Wednesday, September 22, 2010

First Annual International Pain Summit reemphasizes the 5th vital sign

---and several other provisions:

In its “Declaration that Access to Pain Management is a Fundamental Human Right,” delegates to the inaugural International Pain Summit proposed that all people:

1. Have a right to the access to pain management without discrimination.
2. Have a right to be both informed about how their pain can be assessed through the recording of a fifth vital sign, and informed about the possibilities for treatment.
3. Have a right to access an appropriate range of effective pain management strategies supported by policies and procedures appropriate for the particular setting of health care and the health professionals employing them.
4. Have a right to access appropriate medicines, including but not limited to opioids, and to access health professionals skilled in the use of such medicines.
5. Have a right to assessment and treatment by an appropriately educated and trained interdisciplinary team at all levels of care.
6. Have the right to a health policy framework that, in governing pain relief treatment in the social, economic and regulatory environment, is compassionate, empathetic and well-informed.
7. Have a right to access best-practice, non-medication methods of pain management (ranging from relaxation and physiotherapy methods to more complex cognitive behavioral treatment) and to specialist-performed interventional methods, depending upon resources of the country.
8. Have a right to be recognized as having a disease entity, requiring access to management akin to other chronic diseases.

Additionally, the declaration proposes that:

1. Healthcare professionals have an obligation to offer a patient in pain the management that would be offered by a reasonably careful and competent healthcare professional.
2. Governments and all healthcare institutions establish laws, policies and systems that will help promote — not inhibit — access to pain management.

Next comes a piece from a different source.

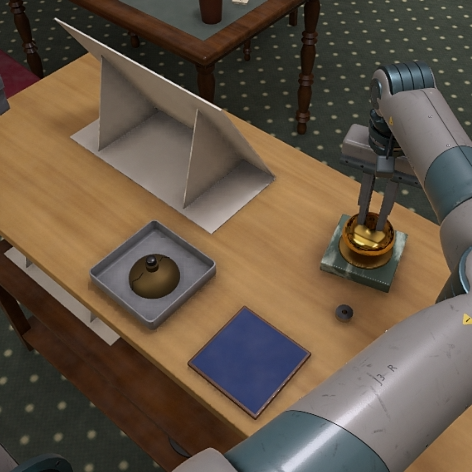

When the nurse calls and says a patient's BP is 70/50 I know I have to drop what I'm doing and go attend to that patient immediately, because that patient is in trouble. When the nurse calls and says a patient is voicing “ten out of ten pain” the same onus is on me, but the patient may or may not be in any distress. We all use the numeric pain scale because Joint Commission and our institutional policies say we have too, but at the same time we know (most of us, anyway) that the scale is subjective and, in most cases, meaningless.

This initiative, with apologies to Yogi Berra, is Déjà vu all over again. A pain management movement of sorts gained traction in the US around 1999 with the recognition that we weren't treating pain well. Unfortunately the corrective efforts that ensued were driven more by public pressure than science, and the “education” delivered to doctors was about 80% dogma-based medicine.

The unintended consequences have since been realized. Epidemiologic and research evidence has uncovered patient deaths attributable to the changes in pain treatment strategies.

We need to be constantly looking for better ways to treat pain but it needs to be driven by science, not activism. With this new initiative I'm concerned we may be exacerbating this decade old safety problem just when we were beginning to get a handle on it.

This is one of those rare instances when I'm going to have to disagree with Wesley Smith, who alerted me to the pain summit. I think I know where he's coming from---consistently adequate pain control for patients with advanced illnesses might lower the demand for assisted suicide and euthanasia. I am in sympathy with that view, but there have to be better ways of fixing the problem.